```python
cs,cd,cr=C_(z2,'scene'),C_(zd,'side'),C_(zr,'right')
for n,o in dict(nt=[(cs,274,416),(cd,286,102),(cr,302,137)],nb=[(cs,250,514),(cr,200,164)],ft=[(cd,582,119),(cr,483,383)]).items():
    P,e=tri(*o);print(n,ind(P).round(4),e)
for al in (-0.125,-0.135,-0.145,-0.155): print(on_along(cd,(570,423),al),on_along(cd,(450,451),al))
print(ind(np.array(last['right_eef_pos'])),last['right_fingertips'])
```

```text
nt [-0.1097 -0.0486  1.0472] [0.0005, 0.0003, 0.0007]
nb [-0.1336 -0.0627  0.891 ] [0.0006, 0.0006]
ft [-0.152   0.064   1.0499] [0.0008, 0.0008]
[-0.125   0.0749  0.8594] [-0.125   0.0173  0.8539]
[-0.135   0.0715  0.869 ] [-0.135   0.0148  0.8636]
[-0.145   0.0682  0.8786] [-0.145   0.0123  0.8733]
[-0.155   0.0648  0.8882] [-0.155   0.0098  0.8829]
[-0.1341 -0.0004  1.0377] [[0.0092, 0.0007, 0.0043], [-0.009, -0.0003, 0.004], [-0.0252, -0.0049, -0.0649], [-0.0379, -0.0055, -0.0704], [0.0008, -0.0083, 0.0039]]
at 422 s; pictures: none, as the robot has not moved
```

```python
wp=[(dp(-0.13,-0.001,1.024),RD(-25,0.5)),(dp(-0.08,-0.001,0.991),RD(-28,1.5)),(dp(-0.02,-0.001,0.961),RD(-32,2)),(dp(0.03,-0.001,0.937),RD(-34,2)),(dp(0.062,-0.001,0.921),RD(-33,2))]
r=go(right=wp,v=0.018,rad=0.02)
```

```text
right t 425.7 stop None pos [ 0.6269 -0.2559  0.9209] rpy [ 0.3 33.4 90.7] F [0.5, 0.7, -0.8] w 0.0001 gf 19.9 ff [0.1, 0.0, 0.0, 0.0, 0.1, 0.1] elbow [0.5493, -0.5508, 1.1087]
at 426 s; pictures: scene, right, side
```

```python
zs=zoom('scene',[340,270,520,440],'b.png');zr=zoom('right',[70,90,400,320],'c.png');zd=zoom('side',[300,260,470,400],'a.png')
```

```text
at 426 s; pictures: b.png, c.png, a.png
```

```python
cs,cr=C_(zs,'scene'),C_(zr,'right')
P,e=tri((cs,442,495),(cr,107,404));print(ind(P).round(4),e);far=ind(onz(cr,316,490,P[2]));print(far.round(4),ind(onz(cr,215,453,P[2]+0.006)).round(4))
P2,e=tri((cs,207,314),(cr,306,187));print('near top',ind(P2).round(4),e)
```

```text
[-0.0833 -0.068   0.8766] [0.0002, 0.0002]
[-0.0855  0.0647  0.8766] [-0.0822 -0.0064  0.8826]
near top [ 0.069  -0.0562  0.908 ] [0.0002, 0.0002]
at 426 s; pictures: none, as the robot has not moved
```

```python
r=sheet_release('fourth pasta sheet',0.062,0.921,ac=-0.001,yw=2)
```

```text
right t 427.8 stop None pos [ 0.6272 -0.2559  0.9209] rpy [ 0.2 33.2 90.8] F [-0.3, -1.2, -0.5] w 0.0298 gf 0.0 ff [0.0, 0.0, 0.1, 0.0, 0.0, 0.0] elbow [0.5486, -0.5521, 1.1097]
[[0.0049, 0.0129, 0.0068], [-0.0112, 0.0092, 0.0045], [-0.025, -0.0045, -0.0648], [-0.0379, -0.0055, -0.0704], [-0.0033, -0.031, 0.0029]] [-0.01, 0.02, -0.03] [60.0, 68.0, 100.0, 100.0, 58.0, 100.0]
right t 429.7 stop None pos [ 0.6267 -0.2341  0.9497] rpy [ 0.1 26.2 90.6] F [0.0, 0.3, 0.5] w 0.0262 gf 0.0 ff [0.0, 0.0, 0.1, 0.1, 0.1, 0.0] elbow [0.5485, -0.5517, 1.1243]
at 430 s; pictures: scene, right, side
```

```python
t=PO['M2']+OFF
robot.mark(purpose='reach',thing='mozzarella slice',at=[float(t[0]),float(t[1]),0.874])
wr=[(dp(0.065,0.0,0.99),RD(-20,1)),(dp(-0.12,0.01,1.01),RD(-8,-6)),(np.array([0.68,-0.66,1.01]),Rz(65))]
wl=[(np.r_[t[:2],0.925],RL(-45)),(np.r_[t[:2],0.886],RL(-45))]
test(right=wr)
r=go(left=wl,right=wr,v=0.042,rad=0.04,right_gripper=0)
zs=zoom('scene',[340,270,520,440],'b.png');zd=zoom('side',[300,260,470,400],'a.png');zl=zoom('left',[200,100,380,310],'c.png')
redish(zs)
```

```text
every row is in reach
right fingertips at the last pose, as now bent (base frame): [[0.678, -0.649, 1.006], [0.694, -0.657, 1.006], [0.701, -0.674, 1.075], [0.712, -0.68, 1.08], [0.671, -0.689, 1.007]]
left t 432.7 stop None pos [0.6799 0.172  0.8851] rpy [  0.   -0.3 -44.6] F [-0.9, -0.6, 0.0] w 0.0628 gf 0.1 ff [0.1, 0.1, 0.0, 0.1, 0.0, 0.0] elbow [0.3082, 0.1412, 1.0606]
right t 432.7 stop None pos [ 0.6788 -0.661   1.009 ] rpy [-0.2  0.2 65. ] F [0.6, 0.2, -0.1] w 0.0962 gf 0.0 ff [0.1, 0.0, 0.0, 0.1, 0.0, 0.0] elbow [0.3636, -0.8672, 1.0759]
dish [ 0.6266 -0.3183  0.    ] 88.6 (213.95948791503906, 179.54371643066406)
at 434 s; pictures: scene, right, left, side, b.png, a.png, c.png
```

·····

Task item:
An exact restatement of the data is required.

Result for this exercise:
```python
cs,cd,cr=C_(z2,'scene'),C_(zd,'side'),C_(zr,'right')
for n,o in dict(nt=[(cs,274,416),(cd,286,102),(cr,302,137)],nb=[(cs,250,514),(cr,200,164)],ft=[(cd,582,119),(cr,483,383)]).items():
    P,e=tri(*o);print(n,ind(P).round(4),e)
for al in (-0.125,-0.135,-0.145,-0.155): print(on_along(cd,(570,423),al),on_along(cd,(450,451),al))
print(ind(np.array(last['right_eef_pos'])),last['right_fingertips'])
```

```text
nt [-0.1097 -0.0486  1.0472] [0.0005, 0.0003, 0.0007]
nb [-0.1336 -0.0627  0.891 ] [0.0006, 0.0006]
ft [-0.152   0.064   1.0499] [0.0008, 0.0008]
[-0.125   0.0749  0.8594] [-0.125   0.0173  0.8539]
[-0.135   0.0715  0.869 ] [-0.135   0.0148  0.8636]
[-0.145   0.0682  0.8786] [-0.145   0.0123  0.8733]
[-0.155   0.0648  0.8882] [-0.155   0.0098  0.8829]
[-0.1341 -0.0004  1.0377] [[0.0092, 0.0007, 0.0043], [-0.009, -0.0003, 0.004], [-0.0252, -0.0049, -0.0649], [-0.0379, -0.0055, -0.0704], [0.0008, -0.0083, 0.0039]]
at 422 s; pictures: none, as the robot has not moved
```

```python
wp=[(dp(-0.13,-0.001,1.024),RD(-25,0.5)),(dp(-0.08,-0.001,0.991),RD(-28,1.5)),(dp(-0.02,-0.001,0.961),RD(-32,2)),(dp(0.03,-0.001,0.937),RD(-34,2)),(dp(0.062,-0.001,0.921),RD(-33,2))]
r=go(right=wp,v=0.018,rad=0.02)
```

```text
right t 425.7 stop None pos [ 0.6269 -0.2559  0.9209] rpy [ 0.3 33.4 90.7] F [0.5, 0.7, -0.8] w 0.0001 gf 19.9 ff [0.1, 0.0, 0.0, 0.0, 0.1, 0.1] elbow [0.5493, -0.5508, 1.1087]
at 426 s; pictures: scene, right, side
```

```python
zs=zoom('scene',[340,270,520,440],'b.png');zr=zoom('right',[70,90,400,320],'c.png');zd=zoom('side',[300,260,470,400],'a.png')
```

```text
at 426 s; pictures: b.png, c.png, a.png
```

```python
cs,cr=C_(zs,'scene'),C_(zr,'right')
P,e=tri((cs,442,495),(cr,107,404));print(ind(P).round(4),e);far=ind(onz(cr,316,490,P[2]));print(far.round(4),ind(onz(cr,215,453,P[2]+0.006)).round(4))
P2,e=tri((cs,207,314),(cr,306,187));print('near top',ind(P2).round(4),e)
```

```text
[-0.0833 -0.068   0.8766] [0.0002, 0.0002]
[-0.0855  0.0647  0.8766] [-0.0822 -0.0064  0.8826]
near top [ 0.069  -0.0562  0.908 ] [0.0002, 0.0002]
at 426 s; pictures: none, as the robot has not moved
```

```python
r=sheet_release('fourth pasta sheet',0.062,0.921,ac=-0.001,yw=2)
```

```text
right t 427.8 stop None pos [ 0.6272 -0.2559  0.9209] rpy [ 0.2 33.2 90.8] F [-0.3, -1.2, -0.5] w 0.0298 gf 0.0 ff [0.0, 0.0, 0.1, 0.0, 0.0, 0.0] elbow [0.5486, -0.5521, 1.1097]
[[0.0049, 0.0129, 0.0068], [-0.0112, 0.0092, 0.0045], [-0.025, -0.0045, -0.0648], [-0.0379, -0.0055, -0.0704], [-0.0033, -0.031, 0.0029]] [-0.01, 0.02, -0.03] [60.0, 68.0, 100.0, 100.0, 58.0, 100.0]
right t 429.7 stop None pos [ 0.6267 -0.2341  0.9497] rpy [ 0.1 26.2 90.6] F [0.0, 0.3, 0.5] w 0.0262 gf 0.0 ff [0.0, 0.0, 0.1, 0.1, 0.1, 0.0] elbow [0.5485, -0.5517, 1.1243]
at 430 s; pictures: scene, right, side
```

```python
t=PO['M2']+OFF
robot.mark(purpose='reach',thing='mozzarella slice',at=[float(t[0]),float(t[1]),0.874])
wr=[(dp(0.065,0.0,0.99),RD(-20,1)),(dp(-0.12,0.01,1.01),RD(-8,-6)),(np.array([0.68,-0.66,1.01]),Rz(65))]
wl=[(np.r_[t[:2],0.925],RL(-45)),(np.r_[t[:2],0.886],RL(-45))]
test(right=wr)
r=go(left=wl,right=wr,v=0.042,rad=0.04,right_gripper=0)
zs=zoom('scene',[340,270,520,440],'b.png');zd=zoom('side',[300,260,470,400],'a.png');zl=zoom('left',[200,100,380,310],'c.png')
redish(zs)
```

```text
every row is in reach
right fingertips at the last pose, as now bent (base frame): [[0.678, -0.649, 1.006], [0.694, -0.657, 1.006], [0.701, -0.674, 1.075], [0.712, -0.68, 1.08], [0.671, -0.689, 1.007]]
left t 432.7 stop None pos [0.6799 0.172  0.8851] rpy [  0.   -0.3 -44.6] F [-0.9, -0.6, 0.0] w 0.0628 gf 0.1 ff [0.1, 0.1, 0.0, 0.1, 0.0, 0.0] elbow [0.3082, 0.1412, 1.0606]
right t 432.7 stop None pos [ 0.6788 -0.661   1.009 ] rpy [-0.2  0.2 65. ] F [0.6, 0.2, -0.1] w 0.0962 gf 0.0 ff [0.1, 0.0, 0.0, 0.1, 0.0, 0.0] elbow [0.3636, -0.8672, 1.0759]
dish [ 0.6266 -0.3183  0.    ] 88.6 (213.95948791503906, 179.54371643066406)
at 434 s; pictures: scene, right, left, side, b.png, a.png, c.png
```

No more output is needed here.